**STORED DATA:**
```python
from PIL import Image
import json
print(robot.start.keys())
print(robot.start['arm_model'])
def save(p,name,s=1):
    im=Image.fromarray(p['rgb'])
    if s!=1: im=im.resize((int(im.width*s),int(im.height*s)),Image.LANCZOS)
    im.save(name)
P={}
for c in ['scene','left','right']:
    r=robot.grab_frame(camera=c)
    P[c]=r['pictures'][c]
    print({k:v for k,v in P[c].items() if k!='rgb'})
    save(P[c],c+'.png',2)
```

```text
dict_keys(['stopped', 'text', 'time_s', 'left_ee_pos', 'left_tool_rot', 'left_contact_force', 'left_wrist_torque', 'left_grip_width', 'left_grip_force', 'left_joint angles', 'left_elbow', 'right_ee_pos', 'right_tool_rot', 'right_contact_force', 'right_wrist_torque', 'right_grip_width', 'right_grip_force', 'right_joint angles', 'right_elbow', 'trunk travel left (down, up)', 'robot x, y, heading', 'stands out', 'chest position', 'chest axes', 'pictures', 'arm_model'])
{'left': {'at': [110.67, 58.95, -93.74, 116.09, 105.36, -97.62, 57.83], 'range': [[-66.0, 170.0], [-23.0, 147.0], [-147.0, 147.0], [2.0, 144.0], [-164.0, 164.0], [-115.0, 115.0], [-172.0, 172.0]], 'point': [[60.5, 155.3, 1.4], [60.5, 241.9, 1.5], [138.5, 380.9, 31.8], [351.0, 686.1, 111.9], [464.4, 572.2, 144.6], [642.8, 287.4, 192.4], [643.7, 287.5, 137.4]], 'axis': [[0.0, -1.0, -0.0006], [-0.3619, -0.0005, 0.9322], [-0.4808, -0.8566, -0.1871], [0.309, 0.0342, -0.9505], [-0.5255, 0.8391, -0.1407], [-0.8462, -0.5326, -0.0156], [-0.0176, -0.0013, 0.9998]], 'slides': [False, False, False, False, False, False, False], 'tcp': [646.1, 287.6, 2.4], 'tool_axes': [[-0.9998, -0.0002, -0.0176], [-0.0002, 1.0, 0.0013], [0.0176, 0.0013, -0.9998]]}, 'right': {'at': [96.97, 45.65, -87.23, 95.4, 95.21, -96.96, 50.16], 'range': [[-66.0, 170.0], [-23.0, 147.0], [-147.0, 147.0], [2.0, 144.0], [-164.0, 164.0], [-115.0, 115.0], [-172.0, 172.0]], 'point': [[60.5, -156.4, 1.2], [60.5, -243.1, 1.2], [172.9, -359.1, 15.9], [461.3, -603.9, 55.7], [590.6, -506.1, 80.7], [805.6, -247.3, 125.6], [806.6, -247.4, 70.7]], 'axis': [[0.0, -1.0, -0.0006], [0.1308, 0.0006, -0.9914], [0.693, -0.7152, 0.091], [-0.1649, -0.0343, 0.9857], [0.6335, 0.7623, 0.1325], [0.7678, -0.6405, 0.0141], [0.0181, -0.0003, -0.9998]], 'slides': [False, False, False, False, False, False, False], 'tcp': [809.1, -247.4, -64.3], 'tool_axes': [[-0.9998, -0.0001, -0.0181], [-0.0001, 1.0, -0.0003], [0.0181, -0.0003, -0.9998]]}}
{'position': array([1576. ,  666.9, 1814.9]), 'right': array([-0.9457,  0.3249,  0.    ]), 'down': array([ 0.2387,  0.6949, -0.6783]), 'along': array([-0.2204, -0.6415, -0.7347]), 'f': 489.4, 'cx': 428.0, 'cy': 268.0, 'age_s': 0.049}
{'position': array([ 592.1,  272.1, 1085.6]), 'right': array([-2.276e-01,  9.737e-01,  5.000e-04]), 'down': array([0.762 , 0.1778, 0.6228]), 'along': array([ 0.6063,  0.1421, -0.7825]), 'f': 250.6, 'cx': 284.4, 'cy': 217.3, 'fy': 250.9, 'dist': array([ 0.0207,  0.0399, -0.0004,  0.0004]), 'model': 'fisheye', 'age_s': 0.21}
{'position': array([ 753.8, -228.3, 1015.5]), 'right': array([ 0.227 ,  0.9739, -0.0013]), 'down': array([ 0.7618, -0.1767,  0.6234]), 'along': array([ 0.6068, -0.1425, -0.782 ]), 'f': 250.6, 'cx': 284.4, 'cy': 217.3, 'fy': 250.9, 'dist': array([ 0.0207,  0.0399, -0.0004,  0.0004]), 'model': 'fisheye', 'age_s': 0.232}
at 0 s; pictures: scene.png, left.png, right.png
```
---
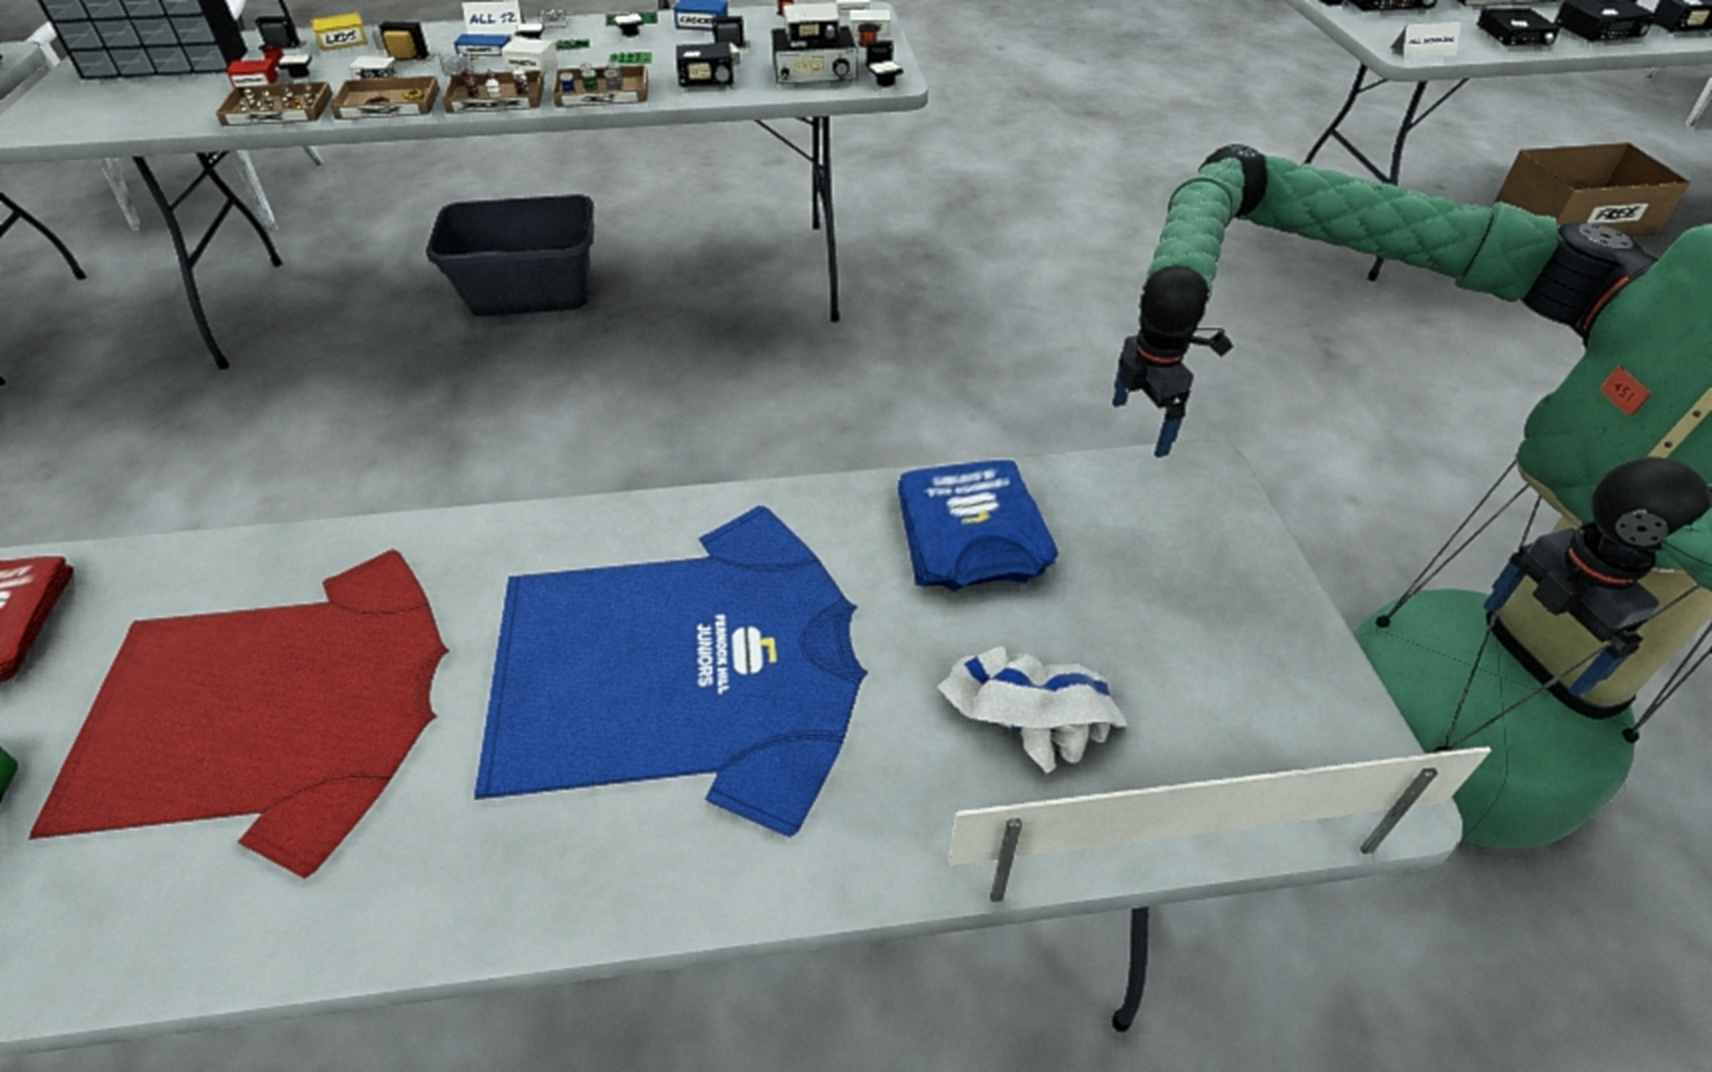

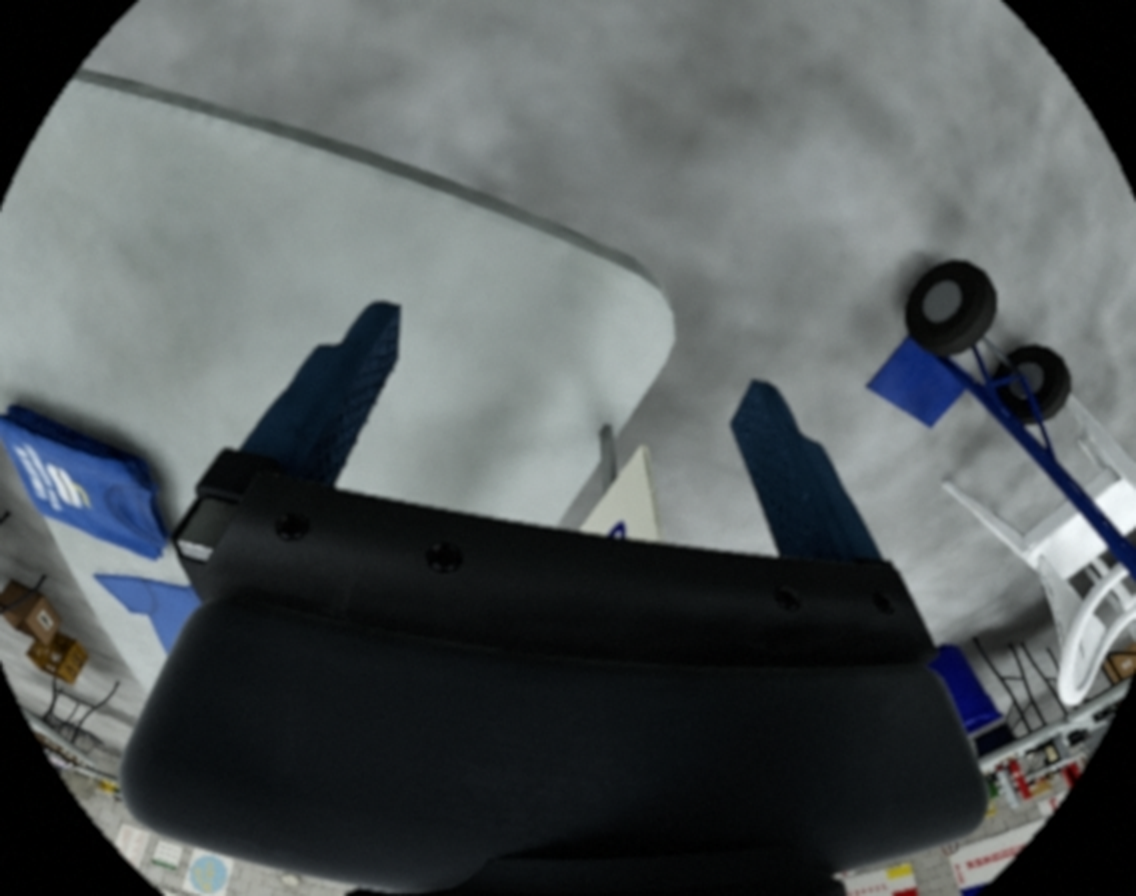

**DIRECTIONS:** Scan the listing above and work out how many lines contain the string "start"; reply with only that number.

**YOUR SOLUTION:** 2